Dictionnaire Raisonne De L Architecture Francaise Du Xie Au Xvi

Chapter 25

Chapter 253,465 wordsPublic domain

Sur quoi établirait-on, en architecture, la loi d'unité, si ce n'était sur la structure, c'est-à-dire sur le moyen de bâtir? Serait-ce sur le goût? Mais le goût, en architecture, est-il autre chose que l'emploi convenable des moyens? Serait-ce sur certaines formes adoptées arbitrairement par un peuple, par une secte? Mais alors, si nous avons à côté de ces formes d'autres formes arbitrairement adoptées par un autre peuple ou une autre secte, nous aurons _deux_ unités. Nous voyons l'architecture des Hellènes parfaitement conforme aux lois de l'unité, parce que cette architecture ne ment jamais à ses moyens de structure; de même, chez les Romains (quand il s'agit des monuments bâtis suivant le mode romain); de même chez les Occidentaux du moyen âge, pendant les XIIe et XIIIe siècles. Cependant ces monuments sont fort dissemblables, et ils sont dissemblables parce qu'ils obéissent à la loi d'unité établie sur la structure. Le mode de structure changeant, la forme diffère nécessairement, mais il n'y a pas une unité grecque, une unité romaine, une unité du moyen âge. Un chêne ne ressemble point à un pied de fougère, ni un cheval à un lapin; végétaux et animaux obéissent cependant à l'unité organique qui régit tous les individus organisés.

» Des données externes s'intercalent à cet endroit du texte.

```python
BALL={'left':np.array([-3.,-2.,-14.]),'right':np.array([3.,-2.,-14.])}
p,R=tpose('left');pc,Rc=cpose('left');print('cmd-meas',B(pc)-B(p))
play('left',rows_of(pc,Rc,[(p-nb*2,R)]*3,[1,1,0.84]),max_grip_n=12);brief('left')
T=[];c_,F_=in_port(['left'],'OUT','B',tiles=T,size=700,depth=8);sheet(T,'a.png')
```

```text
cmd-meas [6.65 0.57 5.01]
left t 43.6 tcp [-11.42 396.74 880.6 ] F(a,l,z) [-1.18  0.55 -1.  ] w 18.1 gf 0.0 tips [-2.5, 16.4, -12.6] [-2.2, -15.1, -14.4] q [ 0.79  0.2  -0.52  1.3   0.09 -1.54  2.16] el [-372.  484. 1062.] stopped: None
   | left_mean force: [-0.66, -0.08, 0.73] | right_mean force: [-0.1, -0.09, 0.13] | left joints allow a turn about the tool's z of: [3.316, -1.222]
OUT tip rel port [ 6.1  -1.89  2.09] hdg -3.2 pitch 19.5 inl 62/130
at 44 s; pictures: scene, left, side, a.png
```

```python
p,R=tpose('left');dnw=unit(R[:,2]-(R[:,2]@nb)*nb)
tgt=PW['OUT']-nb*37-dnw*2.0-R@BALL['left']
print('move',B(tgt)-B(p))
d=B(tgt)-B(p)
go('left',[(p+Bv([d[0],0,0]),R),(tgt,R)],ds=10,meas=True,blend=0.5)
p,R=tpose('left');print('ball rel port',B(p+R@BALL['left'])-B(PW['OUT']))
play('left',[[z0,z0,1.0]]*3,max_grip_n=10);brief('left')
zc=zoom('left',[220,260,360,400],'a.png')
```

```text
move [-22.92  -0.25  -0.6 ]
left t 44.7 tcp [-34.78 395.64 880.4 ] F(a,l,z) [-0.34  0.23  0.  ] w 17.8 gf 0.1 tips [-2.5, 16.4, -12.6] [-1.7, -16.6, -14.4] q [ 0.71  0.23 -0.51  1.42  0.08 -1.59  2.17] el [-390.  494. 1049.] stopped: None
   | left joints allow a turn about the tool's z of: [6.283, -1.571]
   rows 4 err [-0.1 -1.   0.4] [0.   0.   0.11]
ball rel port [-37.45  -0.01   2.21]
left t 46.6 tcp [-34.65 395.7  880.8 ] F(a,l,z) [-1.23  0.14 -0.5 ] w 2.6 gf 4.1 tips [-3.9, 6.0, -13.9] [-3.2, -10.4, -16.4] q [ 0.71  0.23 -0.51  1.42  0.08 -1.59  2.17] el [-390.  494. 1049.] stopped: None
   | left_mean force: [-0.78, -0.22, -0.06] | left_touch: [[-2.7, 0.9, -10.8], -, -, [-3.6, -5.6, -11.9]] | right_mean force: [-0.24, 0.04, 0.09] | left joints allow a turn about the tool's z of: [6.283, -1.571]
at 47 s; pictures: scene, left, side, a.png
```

De fait, l'unité ne peut exister dans l'architecture que si les expressions de cet art découlent du principe naturel. L'unité ne peut être une théorie, une formule; c'est une faculté inhérente à l'ordre universel, et que nous voyons adaptée aussi bien aux mouvements planétaires qu'aux plus infimes cristaux, aux végétaux comme aux animaux. M. Quatremère de Quincy, dans son _Dictionnaire d'architecture_[304] distingue, dans l'art de l'architecture, «différentes sortes d'_unités_ partielles, d'où résulte l'_unité_ générale d'un édifice». Cet auteur divise ainsi ce qu'il appelle les unités partielles, sans définir, d'ailleurs, ce que peut être une unité partielle:

«_Unité_ de système et de principe. _Unité_ de conception et de composition. _Unité_ de plan. _Unité_ d'élévation. _Unité_ de décoration et d'ornement. _Unité_ de style et de goût.»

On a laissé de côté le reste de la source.